Ia menilai, pengendalian inflasi tidak cukup hanya melalui pemantauan harga, tetapi juga harus dibarengi langkah konkret untuk menjaga stabilitas pasokan dan kelancaran distribusi bahan pokok.

“Kelancaran distribusi menjadi faktor penting agar tidak terjadi kelangkaan yang berujung pada kenaikan harga tidak wajar,” jelas Gamalis.

Selain itu, ia menekankan pentingnya pengawasan untuk mencegah praktik penimbunan barang oleh oknum tertentu yang dapat memperburuk kondisi pasar dan merugikan masyarakat.

“Pengawasan harus dilakukan secara terpadu dengan melibatkan instansi terkait dan aparat pengawasan,” imbuhnya.

Pemkab Berau, lanjut Gamalis, juga membuka peluang melakukan intervensi pasar apabila terjadi lonjakan harga yang signifikan. Langkah tersebut dapat dilakukan melalui pasar murah atau operasi pasar, terutama untuk komoditas strategis seperti beras, gula, minyak goreng, dan cabai.

“Kalau memang diperlukan, intervensi pasar harus segera dilakukan. Jangan menunggu sampai harga telanjur tinggi dan memberatkan masyarakat,” tegasnya.

Ia menambahkan, koordinasi lintas sektor menjadi kunci keberhasilan pengendalian inflasi, mulai dari Diskoperindag, Dinas Pangan, hingga instansi yang memiliki fungsi pengawasan.

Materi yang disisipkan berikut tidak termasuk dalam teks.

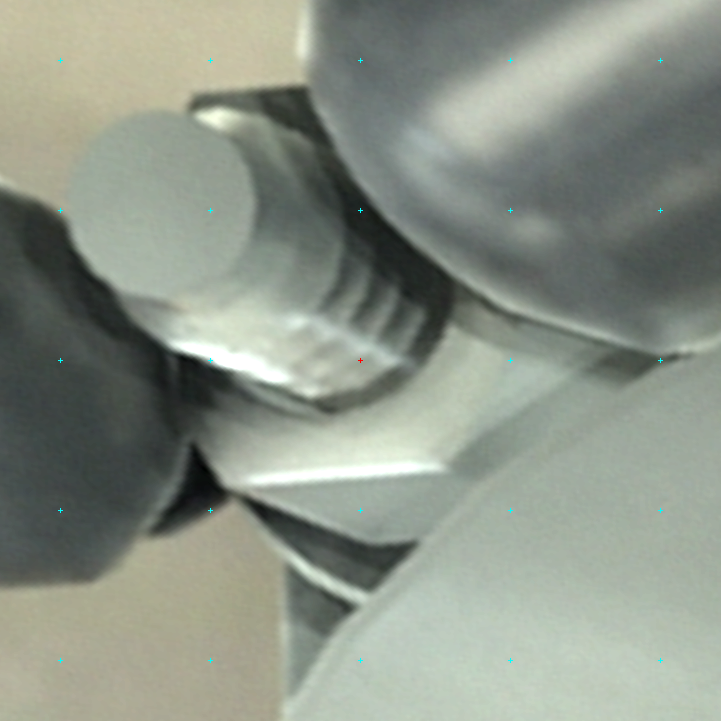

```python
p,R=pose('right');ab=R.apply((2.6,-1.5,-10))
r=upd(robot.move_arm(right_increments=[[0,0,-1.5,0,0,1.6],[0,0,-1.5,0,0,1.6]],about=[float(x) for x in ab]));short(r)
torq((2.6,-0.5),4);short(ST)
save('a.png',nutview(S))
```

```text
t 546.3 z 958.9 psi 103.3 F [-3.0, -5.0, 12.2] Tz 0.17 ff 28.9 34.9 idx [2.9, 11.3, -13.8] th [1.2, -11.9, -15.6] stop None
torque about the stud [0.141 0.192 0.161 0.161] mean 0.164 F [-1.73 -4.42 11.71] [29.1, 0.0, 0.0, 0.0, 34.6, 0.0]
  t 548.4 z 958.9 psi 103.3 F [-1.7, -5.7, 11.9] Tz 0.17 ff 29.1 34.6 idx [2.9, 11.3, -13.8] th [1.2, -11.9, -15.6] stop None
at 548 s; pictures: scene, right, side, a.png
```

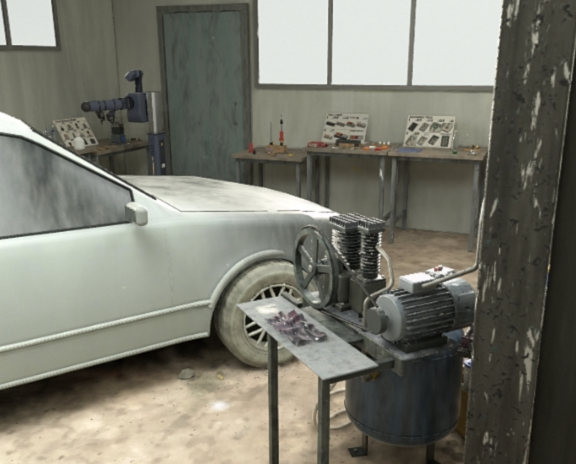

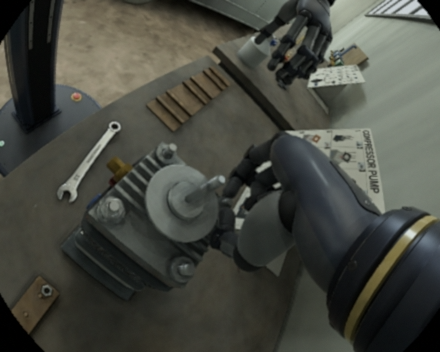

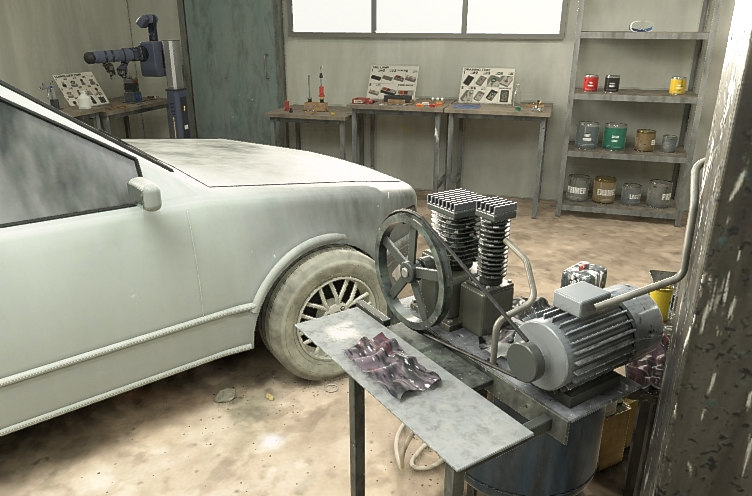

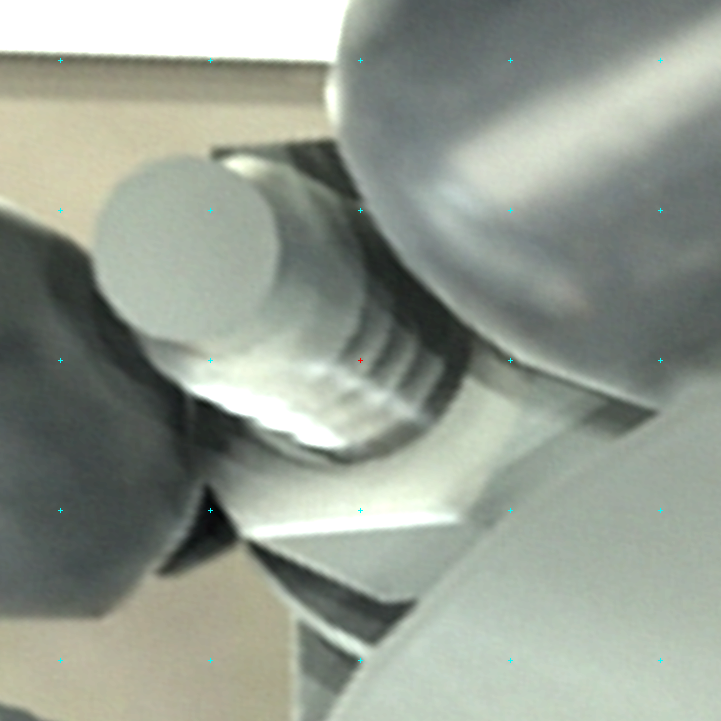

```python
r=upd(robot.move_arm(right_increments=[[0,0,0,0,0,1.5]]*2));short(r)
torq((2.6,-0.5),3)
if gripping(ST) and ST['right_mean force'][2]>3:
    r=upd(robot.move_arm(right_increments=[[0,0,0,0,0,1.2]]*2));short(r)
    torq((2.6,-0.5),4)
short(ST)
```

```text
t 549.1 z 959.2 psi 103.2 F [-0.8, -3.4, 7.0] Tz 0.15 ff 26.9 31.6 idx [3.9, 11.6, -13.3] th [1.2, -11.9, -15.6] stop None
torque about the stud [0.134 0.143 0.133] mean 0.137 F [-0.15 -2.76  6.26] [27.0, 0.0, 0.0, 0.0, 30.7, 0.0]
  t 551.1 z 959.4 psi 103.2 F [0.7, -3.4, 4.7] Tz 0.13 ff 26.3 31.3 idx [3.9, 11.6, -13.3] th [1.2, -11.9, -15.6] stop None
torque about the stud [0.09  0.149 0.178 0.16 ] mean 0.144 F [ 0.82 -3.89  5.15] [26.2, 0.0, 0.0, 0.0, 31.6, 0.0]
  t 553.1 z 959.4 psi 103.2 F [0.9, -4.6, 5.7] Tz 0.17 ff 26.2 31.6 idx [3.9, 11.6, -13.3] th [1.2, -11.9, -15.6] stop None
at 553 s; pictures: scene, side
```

“Sinergi yang kuat antarinstansi menjadi kunci agar langkah pengendalian inflasi dapat berjalan efektif dan tepat sasaran,” tuturnya.

Gamalis juga mengajak para pelaku usaha dan distributor untuk berperan aktif menjaga stabilitas harga serta tidak mengambil keuntungan berlebihan di tengah kondisi ekonomi masyarakat yang masih berangsur pulih.

“Stabilitas harga adalah tanggung jawab bersama. Pemerintah hadir untuk menjaga keseimbangan, tetapi pelaku usaha juga harus memiliki kepedulian sosial,” pungkasnya. (*/pan)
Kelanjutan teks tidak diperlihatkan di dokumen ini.